BresaGen halts study on leukaemia drug

By Tanya Hollis
Monday, 08 July, 2002

A leukaemia drug developed by Adelaide biotech BresaGen (ASX: BGN) will go back to the drawing board after it was found not to be as effective as previously thought against one form of the disease.

The company's United Kingdom licensing partner British Biotech has announced it will suspend Phase II trials of E21R in the treatment of patients with AML.

The study, which began a year ago, was halted after an independent pre-clinical study failed to support the high incidence of apoptosis, or cell death, found in previous work.

Trials of the drug in other forms of the disease - including myelomonocytic leukaemias, chronic myelomonocytic leukeamia (CMML), and juvenile myelomonocytic leukaemia (JMML) - will continue as planned.

BresaGen vice-president and chief operating officer Dr Meera Verma said British Biotech had decided to slow down the AML trial because it wished to do more pre-clinical work on the technology and redesign the research protocols.

"The incidence of cell killing doesn't look in AML as much as it did earlier in the piece," Verma said.

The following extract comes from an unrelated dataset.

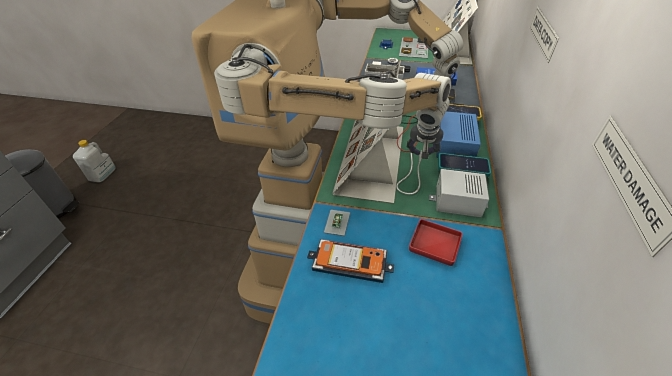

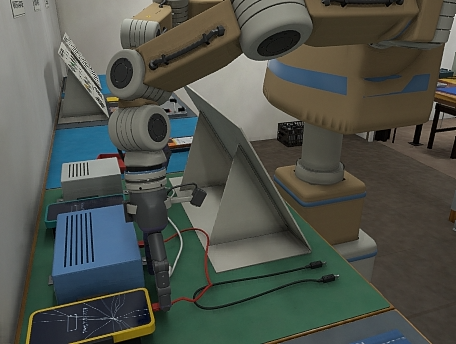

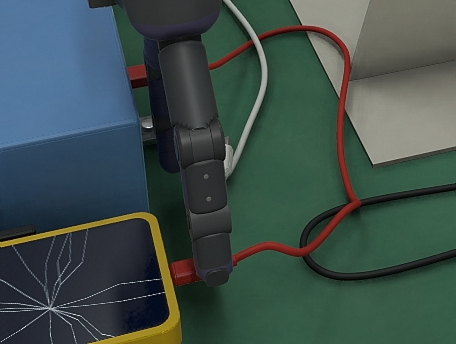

"It's obviously always annoying when things get delayed, because we were hoping to get in some efficacy results early next year and now that's likely to be delayed three to four months."

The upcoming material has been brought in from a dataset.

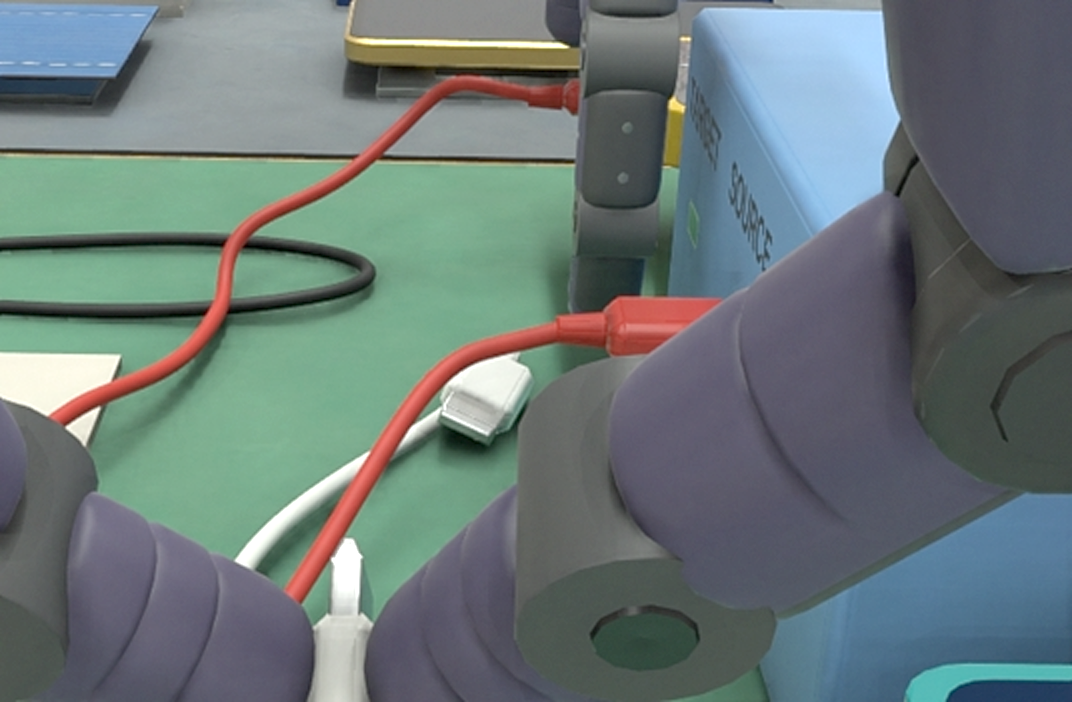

Verma said Phase I tests of E21R were conducted on patients with solid tumour cancers in 2000.

Specific leukaemia tests were done in pre-clinical laboratory studies before world-wide rights to the drug were licensed out to British Biotech.

Under the agreement, British Biotech is responsible for conducting the clinical studies necessary to obtain regulatory approval for E21R as a treatment for AML.

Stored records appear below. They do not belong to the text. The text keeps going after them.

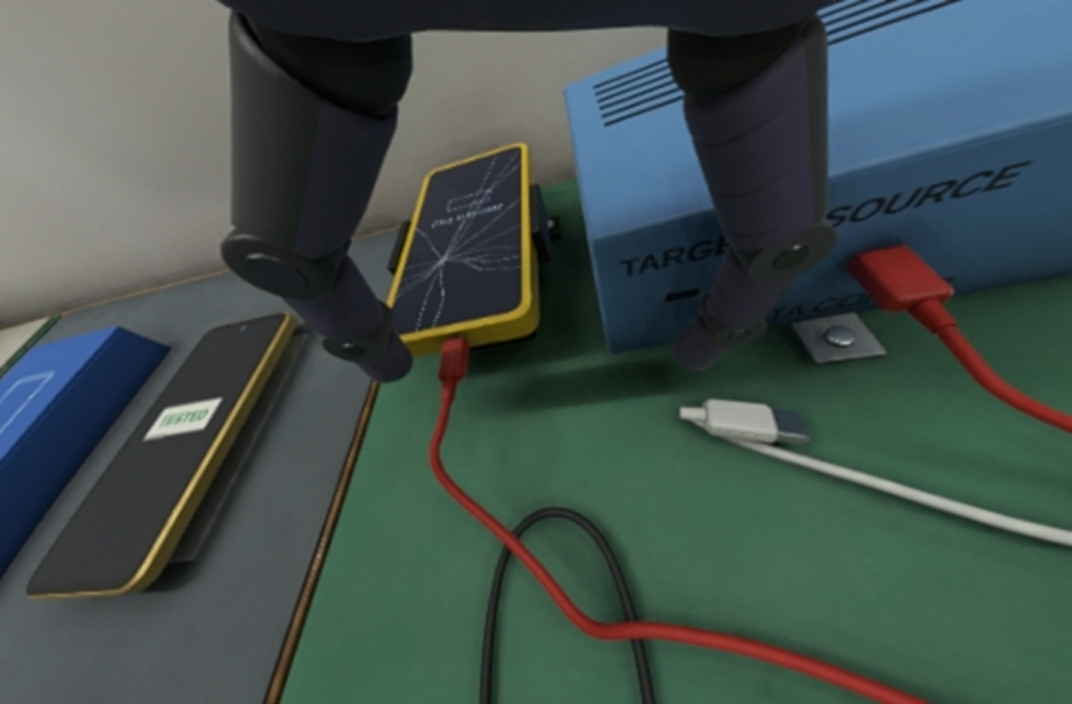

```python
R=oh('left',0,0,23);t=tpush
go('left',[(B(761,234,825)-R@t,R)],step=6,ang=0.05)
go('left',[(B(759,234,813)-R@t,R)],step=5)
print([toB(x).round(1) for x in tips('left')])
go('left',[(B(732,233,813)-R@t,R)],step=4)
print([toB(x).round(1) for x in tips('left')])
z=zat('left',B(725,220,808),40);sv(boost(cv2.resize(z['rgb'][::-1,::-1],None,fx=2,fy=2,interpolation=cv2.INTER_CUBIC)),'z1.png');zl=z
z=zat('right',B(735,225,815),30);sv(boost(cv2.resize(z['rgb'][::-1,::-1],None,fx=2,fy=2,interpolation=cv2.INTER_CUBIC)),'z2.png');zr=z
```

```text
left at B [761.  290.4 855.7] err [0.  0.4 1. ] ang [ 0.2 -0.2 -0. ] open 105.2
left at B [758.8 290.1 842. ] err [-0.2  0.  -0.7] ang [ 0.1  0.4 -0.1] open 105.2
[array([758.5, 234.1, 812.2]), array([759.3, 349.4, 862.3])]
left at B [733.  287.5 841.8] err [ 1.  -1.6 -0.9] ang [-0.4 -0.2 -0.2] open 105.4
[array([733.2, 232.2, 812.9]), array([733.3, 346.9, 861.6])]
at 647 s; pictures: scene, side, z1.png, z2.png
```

The agreement also gives the company exclusive rights to commercialise the drug for all leukaemic and non-leukaemic indications.

In August 2001, British Biotech started a Phase II study to investigate GM-CSF antagonist E21R's efficacy, safety, tolerability and pharmacokinetics in AML patients.

In a market statement, BresaGen said it was continuing to recruit patients to a pilot Phase II study in CMML.

Also, in March 2002, the European Commission designated E21R as having orphan drug status for the treatment of JMML, a rare and deadly disease affecting very young children.

The drug is also being used in a pilot Phase II rheumatoid arthritis study in which patients will receive four 10-day courses of daily subcutaneous injections of E21R.

At the time of writing, shares in BresaGen were unchanged at 65 cents.